Barclays Manager of the Month — Arne Slot (Liverpool)
Why: Liverpool’s three wins from three and perfect start. Compact, proactive and clinical Slot’s team look like champions by design. Official announcement: Premier League.
Guinness Goal of the Month — Dominik Szoboszlai (Liverpool)
Why: A last-minute, dipping free-kick at Anfield that won votes and expert praise. A clutch moment exactly the kind winners are made of. Official announcement: Premier League.
Coca-Cola Save of the Month — James Trafford (Manchester City)
Why: A high-difficulty, match-saving stop at Brighton that fans and pundits voted top. Official announcement: Premier League / Manchester City.

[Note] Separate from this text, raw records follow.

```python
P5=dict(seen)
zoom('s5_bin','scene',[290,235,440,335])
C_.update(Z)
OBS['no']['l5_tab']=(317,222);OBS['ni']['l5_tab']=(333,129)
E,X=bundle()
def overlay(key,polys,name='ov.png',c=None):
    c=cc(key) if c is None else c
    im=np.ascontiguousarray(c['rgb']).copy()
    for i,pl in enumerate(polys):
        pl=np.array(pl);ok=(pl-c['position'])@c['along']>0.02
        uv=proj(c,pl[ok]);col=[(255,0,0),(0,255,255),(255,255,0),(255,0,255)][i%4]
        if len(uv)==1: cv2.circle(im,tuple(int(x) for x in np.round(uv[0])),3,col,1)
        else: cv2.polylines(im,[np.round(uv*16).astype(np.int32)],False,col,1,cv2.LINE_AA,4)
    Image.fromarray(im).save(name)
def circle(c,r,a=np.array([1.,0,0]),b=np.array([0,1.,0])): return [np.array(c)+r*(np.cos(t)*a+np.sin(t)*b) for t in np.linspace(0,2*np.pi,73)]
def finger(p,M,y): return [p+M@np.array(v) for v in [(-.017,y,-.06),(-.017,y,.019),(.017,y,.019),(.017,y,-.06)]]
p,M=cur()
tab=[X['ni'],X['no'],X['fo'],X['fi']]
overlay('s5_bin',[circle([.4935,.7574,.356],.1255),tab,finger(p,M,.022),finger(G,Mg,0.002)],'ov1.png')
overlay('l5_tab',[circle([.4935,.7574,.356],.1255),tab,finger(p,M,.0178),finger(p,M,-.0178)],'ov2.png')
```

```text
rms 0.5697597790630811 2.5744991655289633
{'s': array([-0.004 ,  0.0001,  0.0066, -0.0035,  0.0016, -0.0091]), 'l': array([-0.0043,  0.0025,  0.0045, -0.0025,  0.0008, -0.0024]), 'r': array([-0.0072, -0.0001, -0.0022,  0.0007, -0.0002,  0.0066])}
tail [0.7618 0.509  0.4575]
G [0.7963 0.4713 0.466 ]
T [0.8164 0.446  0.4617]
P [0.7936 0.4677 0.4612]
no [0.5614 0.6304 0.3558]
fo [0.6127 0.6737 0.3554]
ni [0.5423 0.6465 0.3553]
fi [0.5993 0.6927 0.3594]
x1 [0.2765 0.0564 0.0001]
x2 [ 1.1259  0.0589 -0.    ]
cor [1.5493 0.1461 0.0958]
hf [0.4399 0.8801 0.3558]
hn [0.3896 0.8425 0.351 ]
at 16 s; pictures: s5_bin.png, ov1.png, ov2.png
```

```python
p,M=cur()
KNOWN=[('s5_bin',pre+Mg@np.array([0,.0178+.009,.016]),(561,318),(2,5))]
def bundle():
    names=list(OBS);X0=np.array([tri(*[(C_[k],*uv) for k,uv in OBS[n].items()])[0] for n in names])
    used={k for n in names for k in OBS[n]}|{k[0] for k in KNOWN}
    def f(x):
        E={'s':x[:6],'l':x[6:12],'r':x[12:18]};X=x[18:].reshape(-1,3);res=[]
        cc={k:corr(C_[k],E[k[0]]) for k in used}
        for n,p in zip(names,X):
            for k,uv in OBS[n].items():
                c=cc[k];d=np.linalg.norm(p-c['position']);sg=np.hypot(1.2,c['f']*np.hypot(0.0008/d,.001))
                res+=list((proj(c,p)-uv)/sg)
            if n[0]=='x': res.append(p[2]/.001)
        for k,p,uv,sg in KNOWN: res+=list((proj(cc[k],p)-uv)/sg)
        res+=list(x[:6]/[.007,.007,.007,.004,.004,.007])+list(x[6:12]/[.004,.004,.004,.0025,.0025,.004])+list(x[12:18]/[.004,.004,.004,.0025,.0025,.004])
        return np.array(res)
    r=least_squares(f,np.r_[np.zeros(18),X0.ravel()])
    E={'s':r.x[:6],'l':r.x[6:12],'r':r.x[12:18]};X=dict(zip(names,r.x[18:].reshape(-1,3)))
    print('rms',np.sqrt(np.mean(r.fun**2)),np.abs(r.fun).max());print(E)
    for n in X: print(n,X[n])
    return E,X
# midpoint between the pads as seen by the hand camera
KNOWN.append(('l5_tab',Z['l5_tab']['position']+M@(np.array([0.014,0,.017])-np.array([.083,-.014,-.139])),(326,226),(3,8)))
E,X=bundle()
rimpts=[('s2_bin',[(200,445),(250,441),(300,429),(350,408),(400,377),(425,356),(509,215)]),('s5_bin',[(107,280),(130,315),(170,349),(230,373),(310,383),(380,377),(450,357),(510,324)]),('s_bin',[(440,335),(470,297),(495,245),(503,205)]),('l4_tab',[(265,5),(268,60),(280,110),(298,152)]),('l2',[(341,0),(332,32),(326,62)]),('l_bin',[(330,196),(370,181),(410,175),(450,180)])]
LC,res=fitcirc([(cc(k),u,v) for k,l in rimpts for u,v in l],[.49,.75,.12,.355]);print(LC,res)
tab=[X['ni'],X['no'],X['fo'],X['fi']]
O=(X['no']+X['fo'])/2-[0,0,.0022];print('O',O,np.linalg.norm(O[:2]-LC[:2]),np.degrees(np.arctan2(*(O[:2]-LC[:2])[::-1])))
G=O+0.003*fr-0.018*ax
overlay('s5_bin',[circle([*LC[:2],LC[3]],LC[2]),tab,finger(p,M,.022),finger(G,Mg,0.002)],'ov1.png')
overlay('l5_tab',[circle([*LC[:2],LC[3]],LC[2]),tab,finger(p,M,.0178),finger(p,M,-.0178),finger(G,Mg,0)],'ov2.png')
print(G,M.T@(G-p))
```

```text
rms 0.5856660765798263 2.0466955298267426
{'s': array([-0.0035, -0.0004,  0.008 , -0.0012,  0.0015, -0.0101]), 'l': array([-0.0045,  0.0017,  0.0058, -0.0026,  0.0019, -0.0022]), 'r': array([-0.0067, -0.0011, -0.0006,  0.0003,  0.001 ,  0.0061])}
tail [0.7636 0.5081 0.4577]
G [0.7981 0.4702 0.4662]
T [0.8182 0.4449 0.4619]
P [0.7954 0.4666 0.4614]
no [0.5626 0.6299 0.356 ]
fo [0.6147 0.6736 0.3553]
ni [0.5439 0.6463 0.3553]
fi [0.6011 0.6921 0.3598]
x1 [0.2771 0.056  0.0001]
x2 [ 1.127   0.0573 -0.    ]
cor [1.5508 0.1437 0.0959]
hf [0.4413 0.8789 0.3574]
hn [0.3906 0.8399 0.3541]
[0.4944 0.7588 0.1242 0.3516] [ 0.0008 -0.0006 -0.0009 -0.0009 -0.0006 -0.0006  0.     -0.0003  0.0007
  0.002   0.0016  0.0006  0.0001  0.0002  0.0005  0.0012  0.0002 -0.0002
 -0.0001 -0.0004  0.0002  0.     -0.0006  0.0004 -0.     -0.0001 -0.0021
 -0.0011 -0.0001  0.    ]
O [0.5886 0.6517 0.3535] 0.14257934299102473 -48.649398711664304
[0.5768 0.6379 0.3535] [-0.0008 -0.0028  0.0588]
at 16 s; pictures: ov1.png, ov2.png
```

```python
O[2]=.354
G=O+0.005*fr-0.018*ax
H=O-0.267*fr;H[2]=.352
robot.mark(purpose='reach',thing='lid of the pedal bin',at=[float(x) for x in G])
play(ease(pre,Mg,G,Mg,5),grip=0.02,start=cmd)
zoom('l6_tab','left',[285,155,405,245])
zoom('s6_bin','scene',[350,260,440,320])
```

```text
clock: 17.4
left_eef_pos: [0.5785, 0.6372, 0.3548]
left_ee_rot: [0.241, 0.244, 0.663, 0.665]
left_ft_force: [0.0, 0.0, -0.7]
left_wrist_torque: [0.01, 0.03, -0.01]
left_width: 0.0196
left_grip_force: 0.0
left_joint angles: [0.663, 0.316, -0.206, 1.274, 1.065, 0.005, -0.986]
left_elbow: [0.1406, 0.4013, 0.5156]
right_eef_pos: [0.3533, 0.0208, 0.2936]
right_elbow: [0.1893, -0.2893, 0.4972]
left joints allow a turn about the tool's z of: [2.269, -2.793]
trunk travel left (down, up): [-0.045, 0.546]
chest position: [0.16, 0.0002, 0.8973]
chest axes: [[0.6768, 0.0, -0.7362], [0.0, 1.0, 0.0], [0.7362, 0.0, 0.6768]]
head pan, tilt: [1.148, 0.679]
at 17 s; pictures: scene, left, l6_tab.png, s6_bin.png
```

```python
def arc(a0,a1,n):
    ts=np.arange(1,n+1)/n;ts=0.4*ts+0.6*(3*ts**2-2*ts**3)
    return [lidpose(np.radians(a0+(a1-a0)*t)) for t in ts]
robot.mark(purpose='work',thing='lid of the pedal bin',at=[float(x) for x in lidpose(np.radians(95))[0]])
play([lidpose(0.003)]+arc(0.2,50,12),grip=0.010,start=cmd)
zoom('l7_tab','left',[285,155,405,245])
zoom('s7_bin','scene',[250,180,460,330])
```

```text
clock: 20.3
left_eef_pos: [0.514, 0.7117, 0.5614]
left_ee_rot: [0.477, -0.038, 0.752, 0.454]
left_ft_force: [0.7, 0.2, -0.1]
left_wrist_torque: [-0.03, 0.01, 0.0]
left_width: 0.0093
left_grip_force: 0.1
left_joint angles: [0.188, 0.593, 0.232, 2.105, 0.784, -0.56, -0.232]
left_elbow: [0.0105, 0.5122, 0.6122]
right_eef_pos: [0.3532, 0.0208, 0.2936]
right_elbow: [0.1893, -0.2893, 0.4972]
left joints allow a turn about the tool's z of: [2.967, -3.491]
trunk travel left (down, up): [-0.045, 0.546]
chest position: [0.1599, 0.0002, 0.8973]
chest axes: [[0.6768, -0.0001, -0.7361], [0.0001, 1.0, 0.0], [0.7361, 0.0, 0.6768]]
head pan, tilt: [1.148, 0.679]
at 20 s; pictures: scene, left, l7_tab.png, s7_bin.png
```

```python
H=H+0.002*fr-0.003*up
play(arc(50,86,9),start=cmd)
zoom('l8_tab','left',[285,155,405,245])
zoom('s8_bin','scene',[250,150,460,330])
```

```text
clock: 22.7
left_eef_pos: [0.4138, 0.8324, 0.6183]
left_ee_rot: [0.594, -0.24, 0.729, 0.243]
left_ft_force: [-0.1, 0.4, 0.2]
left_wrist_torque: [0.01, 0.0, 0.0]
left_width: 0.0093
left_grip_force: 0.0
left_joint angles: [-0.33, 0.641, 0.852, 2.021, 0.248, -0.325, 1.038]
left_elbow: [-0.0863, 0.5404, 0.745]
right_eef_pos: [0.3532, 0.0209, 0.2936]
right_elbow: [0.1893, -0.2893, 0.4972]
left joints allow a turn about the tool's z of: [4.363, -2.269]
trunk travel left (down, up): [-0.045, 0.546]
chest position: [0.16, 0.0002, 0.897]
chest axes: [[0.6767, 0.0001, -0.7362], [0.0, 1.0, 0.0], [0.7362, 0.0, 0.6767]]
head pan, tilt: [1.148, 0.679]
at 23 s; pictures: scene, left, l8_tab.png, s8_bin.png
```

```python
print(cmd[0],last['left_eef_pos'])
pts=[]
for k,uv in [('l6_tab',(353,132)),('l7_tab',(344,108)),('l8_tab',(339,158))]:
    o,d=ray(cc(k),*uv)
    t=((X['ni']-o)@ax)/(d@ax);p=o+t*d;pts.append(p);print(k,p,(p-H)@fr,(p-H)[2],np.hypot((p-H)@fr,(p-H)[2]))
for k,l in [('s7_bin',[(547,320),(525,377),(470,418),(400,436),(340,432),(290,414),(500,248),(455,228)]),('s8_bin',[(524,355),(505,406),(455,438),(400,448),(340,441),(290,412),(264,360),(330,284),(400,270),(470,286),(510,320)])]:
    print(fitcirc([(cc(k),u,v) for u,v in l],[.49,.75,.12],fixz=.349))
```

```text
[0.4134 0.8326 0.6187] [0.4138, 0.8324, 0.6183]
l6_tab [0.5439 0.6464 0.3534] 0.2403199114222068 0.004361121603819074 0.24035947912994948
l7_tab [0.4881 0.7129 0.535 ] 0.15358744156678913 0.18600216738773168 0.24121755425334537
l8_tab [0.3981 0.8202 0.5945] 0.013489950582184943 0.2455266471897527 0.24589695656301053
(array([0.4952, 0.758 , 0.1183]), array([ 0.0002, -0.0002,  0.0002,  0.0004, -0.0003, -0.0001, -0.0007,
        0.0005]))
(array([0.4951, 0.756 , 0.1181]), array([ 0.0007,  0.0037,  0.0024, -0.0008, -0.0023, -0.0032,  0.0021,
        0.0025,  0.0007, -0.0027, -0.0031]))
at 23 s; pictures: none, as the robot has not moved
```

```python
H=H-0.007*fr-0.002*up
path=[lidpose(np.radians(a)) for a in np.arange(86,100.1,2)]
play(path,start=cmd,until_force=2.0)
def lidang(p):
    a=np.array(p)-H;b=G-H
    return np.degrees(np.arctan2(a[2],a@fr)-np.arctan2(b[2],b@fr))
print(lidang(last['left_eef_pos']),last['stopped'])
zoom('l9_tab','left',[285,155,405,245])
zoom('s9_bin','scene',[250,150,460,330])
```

How these awards shape the immediate storylines
Grealish’s award signals Everton have a creative heartbeat; he gives them assist volume and a new attacking axis. Managers planning to face Everton must block his supply lines.
Slot and Szoboszlai: Liverpool’s manager and set-piece specialist being acknowledged signals a team peaking in structure and killer moments that’s a frightening combination for the league.
Trafford’s stop underlines that even elite units like City rely on last-ditch saves teams that lack a match-winning keeper will pay the price.